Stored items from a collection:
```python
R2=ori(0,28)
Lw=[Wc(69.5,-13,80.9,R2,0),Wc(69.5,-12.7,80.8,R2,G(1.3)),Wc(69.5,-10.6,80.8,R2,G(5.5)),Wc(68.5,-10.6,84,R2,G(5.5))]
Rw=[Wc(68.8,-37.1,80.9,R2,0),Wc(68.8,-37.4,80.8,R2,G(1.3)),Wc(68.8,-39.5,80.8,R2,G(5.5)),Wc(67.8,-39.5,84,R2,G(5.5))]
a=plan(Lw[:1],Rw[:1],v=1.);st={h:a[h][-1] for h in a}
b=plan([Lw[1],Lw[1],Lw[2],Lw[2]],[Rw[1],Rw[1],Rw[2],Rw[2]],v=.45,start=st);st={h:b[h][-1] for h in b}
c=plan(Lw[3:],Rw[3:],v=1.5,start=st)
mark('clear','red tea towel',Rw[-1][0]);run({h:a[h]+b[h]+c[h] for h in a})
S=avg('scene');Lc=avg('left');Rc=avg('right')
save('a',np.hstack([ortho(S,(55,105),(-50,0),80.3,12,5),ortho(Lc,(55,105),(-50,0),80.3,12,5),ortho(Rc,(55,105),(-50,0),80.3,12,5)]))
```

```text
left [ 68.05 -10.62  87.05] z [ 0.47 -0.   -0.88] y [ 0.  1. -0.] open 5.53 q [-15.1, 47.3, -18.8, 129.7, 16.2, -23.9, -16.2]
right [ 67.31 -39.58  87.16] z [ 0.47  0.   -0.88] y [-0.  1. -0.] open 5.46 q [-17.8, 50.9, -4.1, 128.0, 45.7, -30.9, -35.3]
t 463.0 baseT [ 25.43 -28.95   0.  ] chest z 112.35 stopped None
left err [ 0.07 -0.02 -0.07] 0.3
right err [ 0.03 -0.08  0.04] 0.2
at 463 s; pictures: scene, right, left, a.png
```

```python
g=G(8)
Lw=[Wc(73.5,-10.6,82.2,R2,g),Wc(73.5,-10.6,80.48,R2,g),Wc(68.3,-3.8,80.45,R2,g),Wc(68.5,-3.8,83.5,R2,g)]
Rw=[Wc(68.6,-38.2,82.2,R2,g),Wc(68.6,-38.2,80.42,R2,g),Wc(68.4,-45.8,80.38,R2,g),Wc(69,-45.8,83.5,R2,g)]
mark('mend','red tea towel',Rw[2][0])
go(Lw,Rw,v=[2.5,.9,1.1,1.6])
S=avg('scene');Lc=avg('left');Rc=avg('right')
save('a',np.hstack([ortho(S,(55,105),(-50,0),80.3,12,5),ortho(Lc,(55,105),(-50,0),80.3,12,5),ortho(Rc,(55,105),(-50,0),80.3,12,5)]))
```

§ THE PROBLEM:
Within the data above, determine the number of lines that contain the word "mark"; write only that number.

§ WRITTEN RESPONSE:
2